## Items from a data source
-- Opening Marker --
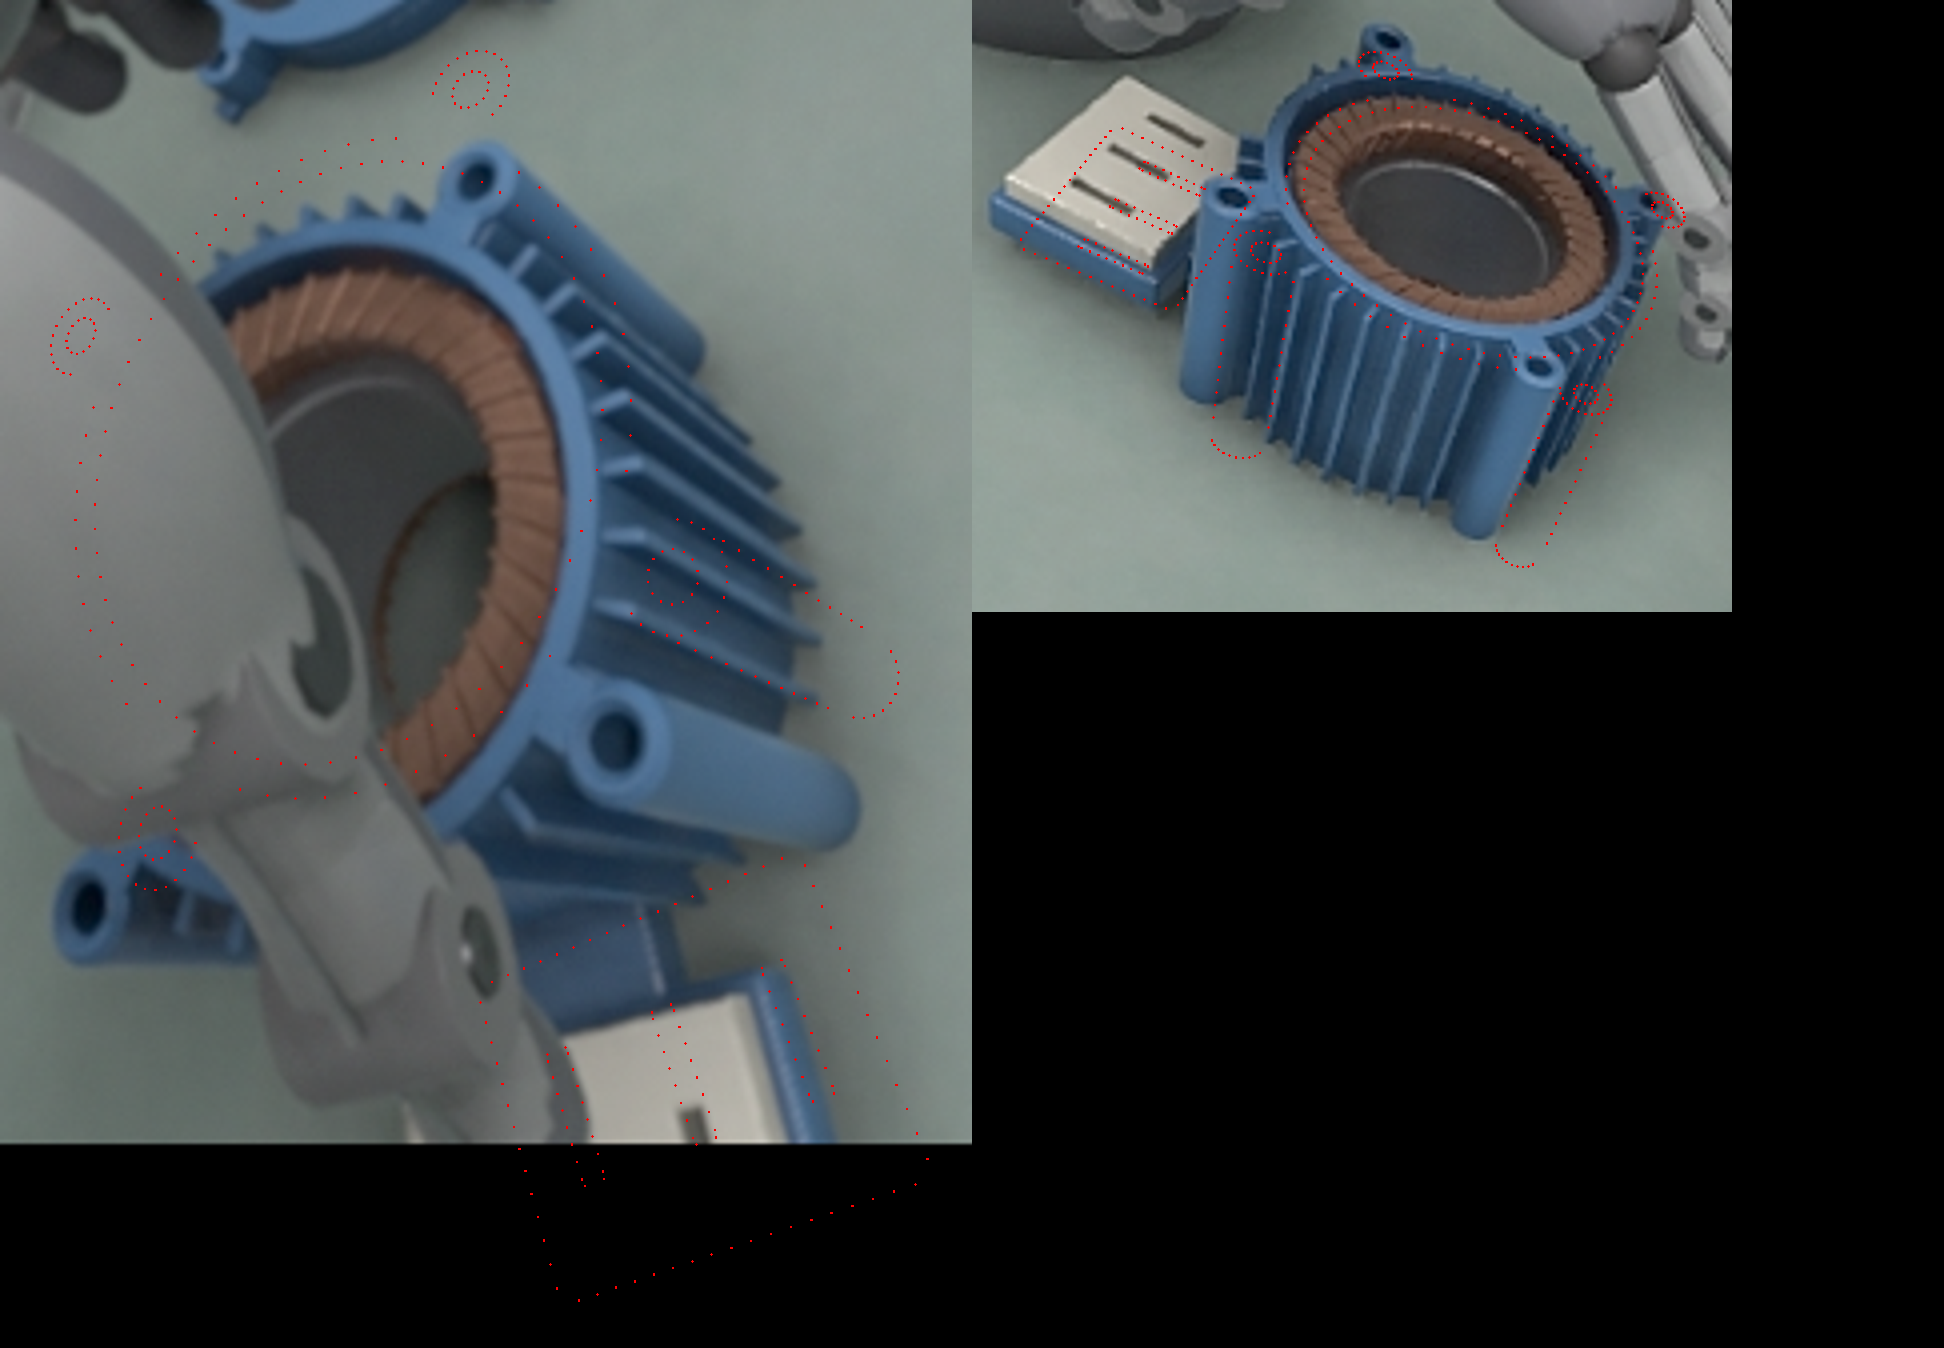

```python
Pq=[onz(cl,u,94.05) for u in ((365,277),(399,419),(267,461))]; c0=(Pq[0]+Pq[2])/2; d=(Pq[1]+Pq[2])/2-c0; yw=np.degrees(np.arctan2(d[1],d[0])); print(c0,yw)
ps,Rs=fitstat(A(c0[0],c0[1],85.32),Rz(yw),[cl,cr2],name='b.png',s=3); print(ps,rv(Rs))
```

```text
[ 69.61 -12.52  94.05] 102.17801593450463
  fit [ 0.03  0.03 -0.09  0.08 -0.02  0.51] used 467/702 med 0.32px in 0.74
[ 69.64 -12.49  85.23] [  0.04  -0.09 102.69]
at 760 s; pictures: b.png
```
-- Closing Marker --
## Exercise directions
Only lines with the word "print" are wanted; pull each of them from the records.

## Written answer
Pq=[onz(cl,u,94.05) for u in ((365,277),(399,419),(267,461))]; c0=(Pq[0]+Pq[2])/2; d=(Pq[1]+Pq[2])/2-c0; yw=np.degrees(np.arctan2(d[1],d[0])); print(c0,yw)
ps,Rs=fitstat(A(c0[0],c0[1],85.32),Rz(yw),[cl,cr2],name='b.png',s=3); print(ps,rv(Rs))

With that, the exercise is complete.